Saturday, February 14, 2009

Lost Cause Nostalgia

One night, when I was in high school, I babysat for my siblings while my parents went to see the Tony-nominated musical/concert, "The Civil War." My mom and dad are massive Civil War buffs — they went to Gettysburg for their honeymoon — with a particular interest in Civil War music, so they were pretty excited about seeing this show.
They came home spluttering.

Besides the overall dreadfulness of the show in terms of music and lyrics (detailed in delightful pans here, here, and here), they were highly offended by the content. My mom could not stop raging over a nurse's song called, "I Never Knew His Name," in which the nurse repeatedly expresses her gratitude for not knowing the names of the dying so that she can retain emotional distance. Of course, real Civil War nurses were desperate to find out soldiers' names in order to notify families and give the dead proper burials (see This Republic of Suffering). My mom, who was in the midst of editing a Civil War nurse's letters, was beside herself.

Then there was the whole slavery issue. Apparently, this show decided to take the "everyone is equally brave, so who cares about moral questions" approach. Yes, there are slaves in the show, but they are this oddly estranged third party who stand around passively hoping for freedom. The production is heavy on uplifting songs called "Someday" and "River Jordan," but light on connecting slavery to the Confederacy or acknowledging black men's and women's roles in securing their own freedom.

I recently came across the soundtrack of this monstrosity and was quite shocked by it. I had remembered that it was bad, but not this bad.

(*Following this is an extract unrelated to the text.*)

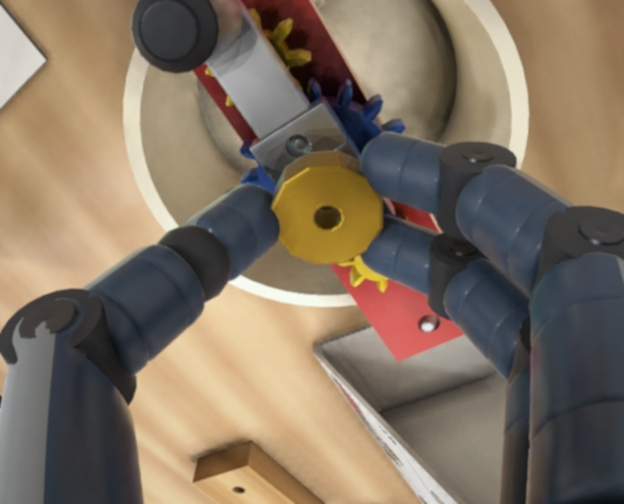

In particular, one song — "Virginia" — made me queasy. Sung in the voice of a Confederate soldier, this maudlin crapfest is as bald a celebration of the antebellum south as you're likely to find on iTunes. Sample lyrics:
There was a time, a time of splendor and grace
When the world moved by at a kinder pace.
There was a land, a land to pleasure the eyes
Where the old was new and the foolish wise [wtf?].
Truly awful stuff, all wrapped in cotton candy and run through a synthesizer.

My one question was whether there is a degree of plausible deniability in the fact that this is sung by a Confederate soldier. Unlike the odious "Going Home" from Gods and Generals,* which adopts the voice of a modern viewer yearning for the antebellum Elysium, "Virginia" is presented as the sincere nostalgia of an historical actor. Of course, he is a sympathetic character whose highly selective vision of his homeland is supposed to touch the audience, so the distinction only goes so far. There are no cues in the show suggesting that we should regard this character's ideas as unfortunate, problematic, or racist.

After seeing a post on Civil War art over at Civil War Memory, I decided to make a video combining this terrible song with Lost Cause imagery. If you can make it through the first two minutes, I added some commentary near the end.


p.s. I was going to make a parody video of "Going Home," but nothing could be more hilarious than this serious video, starting around 2:15:


*Why do I hate "Going Home"? 
Simple: it conflates the antebellum south with heaven. You might even think that the song is about heaven if not for the lines,
I know in my bones
I've been here before,
The ground feels the same,
Though the land's been torn.
A close reading of this passage strongly supports the idea that she's talking about the south, a place where the "land's been torn" by the war. If you still think that this song is about heaven or going "into the West," check out the actual beginning of Gods and Generals, where this song is immediately preceded by the following quotation:
A human life, I think, should be well rooted in some area of native land where it may get the love of tender kinship from the earth, for the labors men go forth to, for the sounds and accents that haunt it, for whatever will give that early home a familiar unmistakable difference amidst the future widening of knowledge. The best introduction to astronomy is to think of the nightly heavens as a little lot of stars belonging to one's own homestead. —George Eliot
It is then followed by a three-and-a-half-hour Jackson hagiography.

6 comments:

Brad Hart said...

Amen..."Gods and Generals" is worthless!!!

Kevin said...

Thanks so much for the video and post. I can't wait to use this in my memory class tomorrow.

Caitlin GD Hopkins said...

Thanks for the link! Let me know what your students think of it.

Larry Cebula said...

My God, Caitlin, on this day you have ascended into the blogging stratosphere. Magnificent.

Lori Stokes said...

Good luck to you in posting these, Caitlin! When I posted the "the Civil War was fought over slavery" I received many angry posts asking why the South is always blamed for promoting slavery! If only I, too, could rise up to Heaven with my fiddle and leave it all behind...

Unknown said...

Okay, I confess I've never seen the movie or heard the song (and the video is no longer on YouTube, apparently). I've only read the words online. So take what I say with a grain of salt.

But as someone who listens to a lot of trad and folk, it reads like many of the 18th and 19th century songs, where a soldier longs for his homeland to the point of idealizing it. "Everything will be perfect when I get home".

Not saying you can't hate it, just wondering if it makes more sense in that context.

(Southern Appalachia being full of old scots/irish/english soldier's songs. I know. I grew up there).